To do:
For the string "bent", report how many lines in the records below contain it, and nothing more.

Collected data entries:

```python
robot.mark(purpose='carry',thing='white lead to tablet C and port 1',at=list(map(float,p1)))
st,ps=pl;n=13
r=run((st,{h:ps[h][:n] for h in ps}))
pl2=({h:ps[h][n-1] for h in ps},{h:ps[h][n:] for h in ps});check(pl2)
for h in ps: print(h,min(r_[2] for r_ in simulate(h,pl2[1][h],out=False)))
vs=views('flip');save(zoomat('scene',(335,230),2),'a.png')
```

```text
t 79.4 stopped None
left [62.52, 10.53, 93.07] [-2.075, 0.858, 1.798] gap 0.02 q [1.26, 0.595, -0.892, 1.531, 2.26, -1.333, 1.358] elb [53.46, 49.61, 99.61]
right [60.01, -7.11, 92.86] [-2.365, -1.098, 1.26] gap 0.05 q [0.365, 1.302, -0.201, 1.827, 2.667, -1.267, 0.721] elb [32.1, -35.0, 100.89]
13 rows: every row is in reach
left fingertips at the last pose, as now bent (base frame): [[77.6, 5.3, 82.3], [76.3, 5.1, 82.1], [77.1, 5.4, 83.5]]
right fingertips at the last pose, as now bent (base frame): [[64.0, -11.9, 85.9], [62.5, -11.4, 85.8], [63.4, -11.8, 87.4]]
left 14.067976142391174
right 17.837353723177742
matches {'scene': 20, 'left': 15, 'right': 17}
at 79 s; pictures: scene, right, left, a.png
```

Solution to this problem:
2